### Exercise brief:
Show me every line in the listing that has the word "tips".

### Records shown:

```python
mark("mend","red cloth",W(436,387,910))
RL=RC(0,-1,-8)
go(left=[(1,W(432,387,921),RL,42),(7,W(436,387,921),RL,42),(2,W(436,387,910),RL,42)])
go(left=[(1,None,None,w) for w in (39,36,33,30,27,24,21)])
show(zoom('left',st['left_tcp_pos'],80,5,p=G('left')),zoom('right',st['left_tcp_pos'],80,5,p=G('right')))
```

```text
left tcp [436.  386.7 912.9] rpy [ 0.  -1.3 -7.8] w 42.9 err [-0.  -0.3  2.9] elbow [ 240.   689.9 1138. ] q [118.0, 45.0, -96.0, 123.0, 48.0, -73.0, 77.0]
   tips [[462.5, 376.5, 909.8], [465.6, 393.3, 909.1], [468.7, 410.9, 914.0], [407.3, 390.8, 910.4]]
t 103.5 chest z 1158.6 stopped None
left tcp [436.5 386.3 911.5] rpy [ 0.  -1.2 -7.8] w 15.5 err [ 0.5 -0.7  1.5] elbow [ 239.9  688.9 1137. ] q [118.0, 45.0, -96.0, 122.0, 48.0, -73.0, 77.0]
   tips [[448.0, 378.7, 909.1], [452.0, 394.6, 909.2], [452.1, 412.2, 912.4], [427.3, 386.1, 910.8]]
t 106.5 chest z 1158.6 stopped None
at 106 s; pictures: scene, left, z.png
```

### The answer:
   tips [[462.5, 376.5, 909.8], [465.6, 393.3, 909.1], [468.7, 410.9, 914.0], [407.3, 390.8, 910.4]]
   tips [[448.0, 378.7, 909.1], [452.0, 394.6, 909.2], [452.1, 412.2, 912.4], [427.3, 386.1, 910.8]]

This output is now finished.